A Structured Framework for Strengthening Nutrition Early Action Within Yemen’s Response Architecture

The Yemen Anticipatory Action for Nutrition Roadmap, developed by the Yemen Nutrition Cluster with technical support from the Global Nutrition Cluster, sets out a practical approach to reducing the impact of predictable shocks on nutrition outcomes in Yemen.

Yemen continues to face a prolonged humanitarian crisis driven by conflict, economic instability, and increasing climate-related hazards, including flooding, disease outbreaks, food price volatility, and displacement. These recurrent shocks are key drivers of acute malnutrition, with an estimated 3.5 million people expected to be affected in 2025, including over 500,000 children with severe acute malnutrition. Despite the availability of early warning data, responses have largely remained reactive, often occurring after nutritional conditions have already deteriorated.

The roadmap:
  • Defines anticipatory action for nutrition as a time-bound, forward-looking approach that enables action ahead of predictable shocks.
  • Aims to reduce humanitarian impact, protect vulnerable populations, and ensure continuity of essential services in a cost-effective, risk-informed way.
  • Establishes a six-pillar framework covering both core and enabling components of an anticipatory action system, including improved use of early warning systems, stronger links between risk analysis and early action, and better integration with Health, WASH, and Food Security sectors.

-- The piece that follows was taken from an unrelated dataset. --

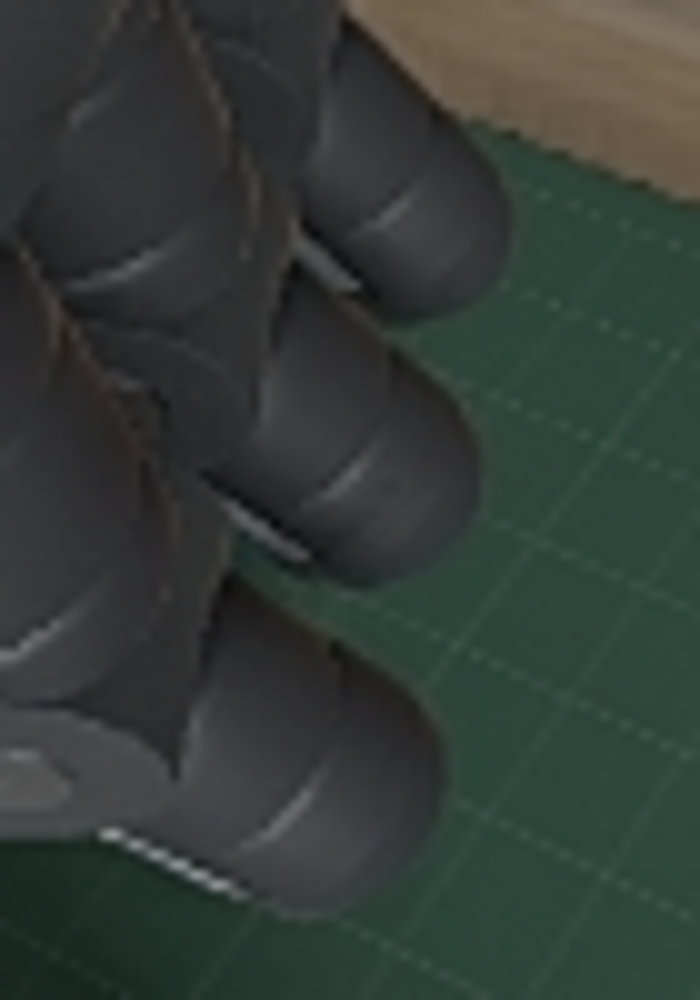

The approach emphasises national leadership and the central role of local and national actors. It is designed to be phased, adaptive, and non-prescriptive, building on existing systems without requiring new coordination structures, fixed thresholds, or upfront financial commitments.

This document is a key output of a GNC-led project aimed at improving the technical quality and leadership of locally led, data-driven anticipatory action for better nutrition outcomes in Yemen and South Sudan.

Explore the full resource below.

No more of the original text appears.